Kidney Bean Curry
Total Time: 18 mins
Preparation Time: 3 mins
Cook Time: 15 mins
Ingredients
- Servings: 2
- 2 tablespoons olive oil
- 1 medium onion
- 2 minced garlic cloves
- 1 green chili
- 1/4 teaspoon turmeric
- 1/4 teaspoon ground cumin
- 1/2 teaspoon ground coriander
- 1/4 teaspoon salt
- 1/4 teaspoon garam masala
- 1 teaspoon fresh ginger
- 1 teaspoon tomato puree
- 1 (14 ounce) can kidney beans
- 1 teaspoon butter
Recipe
- 1 heat oil in saucepan and add chopped onion and garlic.

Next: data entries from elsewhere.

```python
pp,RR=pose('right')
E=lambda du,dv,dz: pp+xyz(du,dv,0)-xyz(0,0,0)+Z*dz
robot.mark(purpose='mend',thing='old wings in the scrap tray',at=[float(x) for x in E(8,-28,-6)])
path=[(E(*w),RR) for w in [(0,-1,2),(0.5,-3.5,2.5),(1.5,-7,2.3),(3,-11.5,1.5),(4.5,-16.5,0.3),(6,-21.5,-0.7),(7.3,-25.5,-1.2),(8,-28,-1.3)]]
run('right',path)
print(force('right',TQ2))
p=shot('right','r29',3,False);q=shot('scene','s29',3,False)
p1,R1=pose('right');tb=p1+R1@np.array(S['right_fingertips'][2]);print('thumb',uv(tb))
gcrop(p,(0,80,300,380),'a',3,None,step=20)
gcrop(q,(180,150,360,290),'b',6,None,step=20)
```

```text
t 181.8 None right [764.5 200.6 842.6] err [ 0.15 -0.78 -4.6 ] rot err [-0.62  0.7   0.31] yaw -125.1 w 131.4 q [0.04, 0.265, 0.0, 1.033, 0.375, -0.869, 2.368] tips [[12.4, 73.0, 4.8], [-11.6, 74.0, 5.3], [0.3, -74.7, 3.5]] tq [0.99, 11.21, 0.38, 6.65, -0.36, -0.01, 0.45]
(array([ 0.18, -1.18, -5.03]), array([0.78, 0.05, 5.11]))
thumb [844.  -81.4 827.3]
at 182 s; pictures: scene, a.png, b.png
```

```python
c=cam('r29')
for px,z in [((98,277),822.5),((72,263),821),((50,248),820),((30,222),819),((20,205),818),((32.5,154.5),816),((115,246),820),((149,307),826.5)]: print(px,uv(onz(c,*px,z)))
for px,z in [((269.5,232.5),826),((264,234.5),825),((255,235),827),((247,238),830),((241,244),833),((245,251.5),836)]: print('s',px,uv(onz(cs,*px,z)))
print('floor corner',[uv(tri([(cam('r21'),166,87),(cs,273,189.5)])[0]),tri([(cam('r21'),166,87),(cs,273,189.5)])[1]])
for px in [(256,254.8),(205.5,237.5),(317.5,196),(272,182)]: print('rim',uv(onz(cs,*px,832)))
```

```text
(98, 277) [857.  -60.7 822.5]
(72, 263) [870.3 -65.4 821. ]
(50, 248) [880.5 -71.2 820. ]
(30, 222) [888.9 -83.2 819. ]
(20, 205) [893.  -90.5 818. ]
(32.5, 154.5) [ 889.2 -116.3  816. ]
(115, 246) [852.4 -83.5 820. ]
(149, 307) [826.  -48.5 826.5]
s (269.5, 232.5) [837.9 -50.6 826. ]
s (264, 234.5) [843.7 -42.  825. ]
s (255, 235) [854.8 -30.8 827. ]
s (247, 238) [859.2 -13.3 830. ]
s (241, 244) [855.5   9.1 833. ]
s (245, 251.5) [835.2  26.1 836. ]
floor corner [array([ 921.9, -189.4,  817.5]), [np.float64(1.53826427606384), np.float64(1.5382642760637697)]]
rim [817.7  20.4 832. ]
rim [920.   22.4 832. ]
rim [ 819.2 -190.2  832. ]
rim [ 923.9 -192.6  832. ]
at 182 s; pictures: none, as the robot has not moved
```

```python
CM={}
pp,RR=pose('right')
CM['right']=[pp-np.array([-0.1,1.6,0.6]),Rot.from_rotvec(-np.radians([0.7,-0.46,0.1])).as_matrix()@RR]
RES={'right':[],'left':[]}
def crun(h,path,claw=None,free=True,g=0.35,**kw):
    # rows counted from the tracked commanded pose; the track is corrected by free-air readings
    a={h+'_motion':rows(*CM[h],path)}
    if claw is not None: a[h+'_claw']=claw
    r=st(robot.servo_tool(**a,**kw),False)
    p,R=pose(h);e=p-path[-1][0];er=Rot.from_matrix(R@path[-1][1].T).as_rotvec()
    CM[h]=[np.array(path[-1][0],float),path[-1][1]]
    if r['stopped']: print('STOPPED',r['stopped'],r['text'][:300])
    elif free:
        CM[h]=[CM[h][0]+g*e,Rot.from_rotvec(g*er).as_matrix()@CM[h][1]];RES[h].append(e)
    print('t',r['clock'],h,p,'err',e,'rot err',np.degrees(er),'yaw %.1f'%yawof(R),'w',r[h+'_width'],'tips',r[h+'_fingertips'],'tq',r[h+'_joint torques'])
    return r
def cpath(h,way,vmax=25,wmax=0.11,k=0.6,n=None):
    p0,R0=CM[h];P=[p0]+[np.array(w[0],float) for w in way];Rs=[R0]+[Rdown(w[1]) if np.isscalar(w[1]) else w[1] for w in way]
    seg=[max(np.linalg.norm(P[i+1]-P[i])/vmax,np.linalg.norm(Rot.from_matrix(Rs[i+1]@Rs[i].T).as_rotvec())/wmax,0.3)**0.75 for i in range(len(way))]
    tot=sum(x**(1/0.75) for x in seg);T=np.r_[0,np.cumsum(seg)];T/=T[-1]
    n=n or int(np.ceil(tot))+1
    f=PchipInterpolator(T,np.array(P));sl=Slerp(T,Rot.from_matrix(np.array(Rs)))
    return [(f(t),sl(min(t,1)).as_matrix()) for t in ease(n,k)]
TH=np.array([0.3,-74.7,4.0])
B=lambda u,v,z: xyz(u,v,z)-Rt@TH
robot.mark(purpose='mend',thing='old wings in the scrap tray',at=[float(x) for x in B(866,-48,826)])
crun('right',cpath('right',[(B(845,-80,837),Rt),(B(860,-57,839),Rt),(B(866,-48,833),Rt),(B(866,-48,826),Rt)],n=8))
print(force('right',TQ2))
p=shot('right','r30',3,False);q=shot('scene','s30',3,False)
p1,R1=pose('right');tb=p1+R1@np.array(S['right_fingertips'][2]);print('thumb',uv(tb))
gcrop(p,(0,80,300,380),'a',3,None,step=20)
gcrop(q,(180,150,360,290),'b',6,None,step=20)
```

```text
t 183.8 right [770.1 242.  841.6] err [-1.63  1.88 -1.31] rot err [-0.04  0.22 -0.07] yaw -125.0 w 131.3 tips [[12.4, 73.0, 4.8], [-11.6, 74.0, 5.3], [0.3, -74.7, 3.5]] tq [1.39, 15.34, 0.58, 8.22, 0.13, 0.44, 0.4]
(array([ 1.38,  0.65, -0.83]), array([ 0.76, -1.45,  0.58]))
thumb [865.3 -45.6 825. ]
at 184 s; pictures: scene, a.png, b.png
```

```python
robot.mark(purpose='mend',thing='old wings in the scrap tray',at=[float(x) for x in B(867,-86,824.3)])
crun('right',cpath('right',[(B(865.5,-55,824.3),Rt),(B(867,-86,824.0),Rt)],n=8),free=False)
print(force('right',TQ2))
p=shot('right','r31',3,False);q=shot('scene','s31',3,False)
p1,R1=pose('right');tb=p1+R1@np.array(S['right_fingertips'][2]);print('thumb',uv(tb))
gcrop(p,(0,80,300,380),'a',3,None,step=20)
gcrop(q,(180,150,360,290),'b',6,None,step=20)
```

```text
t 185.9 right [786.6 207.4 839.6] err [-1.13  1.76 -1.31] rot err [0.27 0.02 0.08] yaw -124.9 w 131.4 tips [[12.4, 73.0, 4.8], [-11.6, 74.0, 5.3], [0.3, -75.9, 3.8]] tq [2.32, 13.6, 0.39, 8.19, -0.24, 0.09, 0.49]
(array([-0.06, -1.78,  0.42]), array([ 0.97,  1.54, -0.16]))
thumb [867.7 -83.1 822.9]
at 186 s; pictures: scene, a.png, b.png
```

- 2 fry for 5-6 mins then add chilli.
- 3 stir in the turmeric, cumin and coriander followed by salt and garam masala and cook for a minute.
- 4 add grated ginger and fry for a minute then stir in the tomato puree.
- 5 add the drained and washed beans and mix well continuing to fry for another minute.
- 6 pour in 200 ml water, cover and simmer over very low heat for 3 mins until thickens or oil floats to the surface - pour this off if you wish.
- 7 stir in the butter if you are using it.